Thursday (11/22) Read and discuss Revelation 7:9-17. Mitchell Reddish writes:
In chapter 7, as throughout the Apocalypse, John is not interested in presenting a blueprint for the future that contains details of events that will be literally fulfilled. Rather, John is using pictorial language to offer comfort and hope to Christian communities that are struggling to maintain their commitment to God during difficult circumstances. John expects the situation to worsen before it got better. The interlude of chapter 7 is John’s way of reassuring his readers that God will protect and sustain them throughout any and all ordeals that they must face. That is the message that surfaces most clearly from this text. Even though John casts his message in eschatological imagery and believes that the end times will be a time of special difficulties for the church, his message of hope and assurance is a message directed to the church living out its faith in its current time and place. God will sustain them not only in the future, but in the present as well. Here is the connection of this text with the modern reader: This text assures us of God’s protection and security in all the tribulations of life.
Read or sing 465 “Love Divine, All Loves, Excelling” Prayer: Give thanks for the blessings that we enjoy by living in the United States.
Friday (11/23) Read and discuss 2 Samuel 24:1-17. Tony Cartledge writes:
The most theologically significant phrase in the text is the remarkable assertion that “the LORD relented concerning the [calamity]” and ordered the angel to cease and desist. “Relented” reflects a Hebrew verb stem that is commonly used in the passive form to mean “to be sorry,” “to have compassion,” or “to be moved to pity.” It can also carry the sense of repenting for one’s actions, leading one to relent and reverse course. David had hoped that Yahweh would be merciful, and his hopes were well founded. Having seen the sorrow and death left in the wake of the avenging angel, Yahweh called a halt at the edge of Jerusalem, saying “It is enough.”
Read or sing Hymn 501 “Lord, Speak to Me, That I May Speak” Prayer: Please pray for the Special Meeting of our congregation this coming Sunday.
Saturday (11/24) Read and discuss Romans 6:8-14. Michael Bird writes:
Dying with Christ means dying to sin, and so Paul infers, “Therefore do not let sin reign in your mortal body so that you obey its evil desires.” The background story is that “Sin” is a hostile power that uses death as its henchman and desire as its seducer to force humanity to obey its every whim. Sin reigns in death over the members of the mortal body by making them captive to desire. I should add that the role of “desire” in sin does not ordinarily get a lot of attention, but it should. Sin elicits desire and desire is what controls the will.

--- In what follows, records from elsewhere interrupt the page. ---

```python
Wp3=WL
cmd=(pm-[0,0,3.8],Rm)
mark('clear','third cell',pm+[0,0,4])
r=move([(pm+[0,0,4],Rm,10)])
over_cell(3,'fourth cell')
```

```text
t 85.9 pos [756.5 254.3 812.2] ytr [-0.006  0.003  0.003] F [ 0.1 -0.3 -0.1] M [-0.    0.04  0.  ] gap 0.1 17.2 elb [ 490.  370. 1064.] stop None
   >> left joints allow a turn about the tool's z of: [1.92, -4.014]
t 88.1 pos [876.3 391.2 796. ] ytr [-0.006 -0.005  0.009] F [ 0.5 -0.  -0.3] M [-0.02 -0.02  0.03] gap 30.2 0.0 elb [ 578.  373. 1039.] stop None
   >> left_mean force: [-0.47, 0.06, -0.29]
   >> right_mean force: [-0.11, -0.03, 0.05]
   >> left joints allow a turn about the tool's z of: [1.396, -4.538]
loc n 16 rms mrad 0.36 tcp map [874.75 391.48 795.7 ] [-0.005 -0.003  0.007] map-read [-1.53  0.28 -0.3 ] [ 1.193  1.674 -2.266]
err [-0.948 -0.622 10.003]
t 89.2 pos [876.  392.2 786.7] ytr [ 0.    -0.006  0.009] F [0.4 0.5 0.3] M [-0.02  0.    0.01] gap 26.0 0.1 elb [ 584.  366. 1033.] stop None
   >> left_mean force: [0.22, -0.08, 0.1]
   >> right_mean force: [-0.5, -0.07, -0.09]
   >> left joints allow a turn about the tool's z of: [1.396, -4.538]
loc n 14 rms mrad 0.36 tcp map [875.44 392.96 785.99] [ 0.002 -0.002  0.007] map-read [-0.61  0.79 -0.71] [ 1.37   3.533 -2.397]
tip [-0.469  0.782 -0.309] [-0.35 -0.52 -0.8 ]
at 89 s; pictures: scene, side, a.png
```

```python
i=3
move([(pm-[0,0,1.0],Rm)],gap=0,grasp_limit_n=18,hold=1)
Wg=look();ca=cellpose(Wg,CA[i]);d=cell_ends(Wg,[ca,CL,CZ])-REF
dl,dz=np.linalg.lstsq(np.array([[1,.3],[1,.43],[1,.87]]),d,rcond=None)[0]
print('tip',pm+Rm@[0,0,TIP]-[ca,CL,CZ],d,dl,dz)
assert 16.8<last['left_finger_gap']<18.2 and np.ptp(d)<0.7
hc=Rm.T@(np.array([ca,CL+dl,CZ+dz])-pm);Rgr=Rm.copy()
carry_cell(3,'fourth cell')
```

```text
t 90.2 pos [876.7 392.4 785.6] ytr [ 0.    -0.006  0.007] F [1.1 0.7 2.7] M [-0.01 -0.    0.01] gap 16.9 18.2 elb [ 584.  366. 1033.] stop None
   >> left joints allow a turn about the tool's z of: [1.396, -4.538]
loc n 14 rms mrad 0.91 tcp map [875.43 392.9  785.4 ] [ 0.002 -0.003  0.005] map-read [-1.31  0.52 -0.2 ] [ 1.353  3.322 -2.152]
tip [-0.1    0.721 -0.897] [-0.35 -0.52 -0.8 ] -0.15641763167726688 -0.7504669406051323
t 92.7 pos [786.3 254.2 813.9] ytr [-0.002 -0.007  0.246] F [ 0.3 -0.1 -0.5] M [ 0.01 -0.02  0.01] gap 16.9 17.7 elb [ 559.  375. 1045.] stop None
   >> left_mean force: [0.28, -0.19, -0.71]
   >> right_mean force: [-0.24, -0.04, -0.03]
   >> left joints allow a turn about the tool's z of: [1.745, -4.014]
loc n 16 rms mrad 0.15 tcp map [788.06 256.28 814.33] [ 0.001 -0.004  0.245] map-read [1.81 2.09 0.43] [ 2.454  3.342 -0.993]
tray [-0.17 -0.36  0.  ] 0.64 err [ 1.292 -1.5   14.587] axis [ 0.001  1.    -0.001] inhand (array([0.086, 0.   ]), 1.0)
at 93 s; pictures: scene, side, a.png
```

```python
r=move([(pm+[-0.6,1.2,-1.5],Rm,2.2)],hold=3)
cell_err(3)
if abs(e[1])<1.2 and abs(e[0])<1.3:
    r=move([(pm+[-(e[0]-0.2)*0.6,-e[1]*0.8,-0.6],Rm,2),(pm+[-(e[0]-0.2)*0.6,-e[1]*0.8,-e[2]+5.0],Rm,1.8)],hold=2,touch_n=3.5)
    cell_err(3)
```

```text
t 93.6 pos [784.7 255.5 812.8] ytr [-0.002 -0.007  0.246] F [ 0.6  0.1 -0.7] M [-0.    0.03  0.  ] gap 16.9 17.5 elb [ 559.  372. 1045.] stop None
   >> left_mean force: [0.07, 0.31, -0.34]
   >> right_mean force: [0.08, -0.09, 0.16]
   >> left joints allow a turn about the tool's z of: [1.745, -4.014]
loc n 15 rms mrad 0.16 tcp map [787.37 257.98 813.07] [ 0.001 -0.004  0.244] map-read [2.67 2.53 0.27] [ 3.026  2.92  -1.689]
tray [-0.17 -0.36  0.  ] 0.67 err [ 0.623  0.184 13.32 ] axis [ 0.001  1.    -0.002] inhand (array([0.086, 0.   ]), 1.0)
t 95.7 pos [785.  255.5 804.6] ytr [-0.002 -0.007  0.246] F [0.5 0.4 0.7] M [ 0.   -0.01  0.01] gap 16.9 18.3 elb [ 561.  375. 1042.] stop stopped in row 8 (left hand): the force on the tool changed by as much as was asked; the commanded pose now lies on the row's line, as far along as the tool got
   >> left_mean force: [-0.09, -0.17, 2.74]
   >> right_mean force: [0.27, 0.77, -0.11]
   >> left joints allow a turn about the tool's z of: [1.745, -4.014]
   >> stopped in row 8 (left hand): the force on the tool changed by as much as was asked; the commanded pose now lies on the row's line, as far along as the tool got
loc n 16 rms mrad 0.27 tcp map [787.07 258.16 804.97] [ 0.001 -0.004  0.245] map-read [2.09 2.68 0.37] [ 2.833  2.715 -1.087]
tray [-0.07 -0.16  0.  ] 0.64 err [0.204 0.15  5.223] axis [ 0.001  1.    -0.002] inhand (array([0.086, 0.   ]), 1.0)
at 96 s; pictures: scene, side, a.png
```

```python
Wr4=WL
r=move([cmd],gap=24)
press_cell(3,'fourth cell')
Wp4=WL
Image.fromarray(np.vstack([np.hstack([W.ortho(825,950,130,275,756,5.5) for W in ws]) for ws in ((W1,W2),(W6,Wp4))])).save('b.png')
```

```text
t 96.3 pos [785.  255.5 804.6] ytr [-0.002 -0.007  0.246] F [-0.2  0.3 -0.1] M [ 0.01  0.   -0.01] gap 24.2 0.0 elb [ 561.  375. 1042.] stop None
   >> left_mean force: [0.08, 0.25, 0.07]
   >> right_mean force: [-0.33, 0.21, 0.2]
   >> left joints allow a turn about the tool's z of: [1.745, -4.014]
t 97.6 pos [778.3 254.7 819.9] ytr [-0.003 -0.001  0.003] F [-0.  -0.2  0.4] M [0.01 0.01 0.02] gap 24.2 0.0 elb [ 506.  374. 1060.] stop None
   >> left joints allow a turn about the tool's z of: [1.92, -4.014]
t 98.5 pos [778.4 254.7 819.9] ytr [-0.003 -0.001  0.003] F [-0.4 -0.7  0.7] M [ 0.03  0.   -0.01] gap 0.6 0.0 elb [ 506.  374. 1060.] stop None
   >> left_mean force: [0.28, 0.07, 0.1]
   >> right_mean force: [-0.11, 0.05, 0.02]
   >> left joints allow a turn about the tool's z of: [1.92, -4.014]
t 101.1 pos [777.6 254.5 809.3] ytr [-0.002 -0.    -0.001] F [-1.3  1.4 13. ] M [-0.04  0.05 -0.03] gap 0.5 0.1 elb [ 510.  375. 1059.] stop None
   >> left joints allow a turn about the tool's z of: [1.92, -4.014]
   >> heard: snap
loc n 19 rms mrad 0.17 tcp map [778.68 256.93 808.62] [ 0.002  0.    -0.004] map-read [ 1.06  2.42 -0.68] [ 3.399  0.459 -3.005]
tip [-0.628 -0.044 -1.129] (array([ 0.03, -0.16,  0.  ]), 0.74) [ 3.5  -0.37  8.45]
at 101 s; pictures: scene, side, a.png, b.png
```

Ancient philosophers saw people controlled by desires for either pleasure or power, driven by hedonistic pursuit or consumed with the prestige of honor. God’s judgment against sin includes handing people over to the desires of their hearts (Romans 1:24). Sin uses the law to cultivate wicked desires in persons (7:7-8). Believers, then, should give no forethought to the desires of the flesh but instead be clothed with Christ. In which case, the path toward a God-pleasing life comes by dethroning sin from our lives, so that our desires shift from obeying “Sin” to serving our Savior.
Prayer: Please lift up tomorrow’s morning and evening worship services.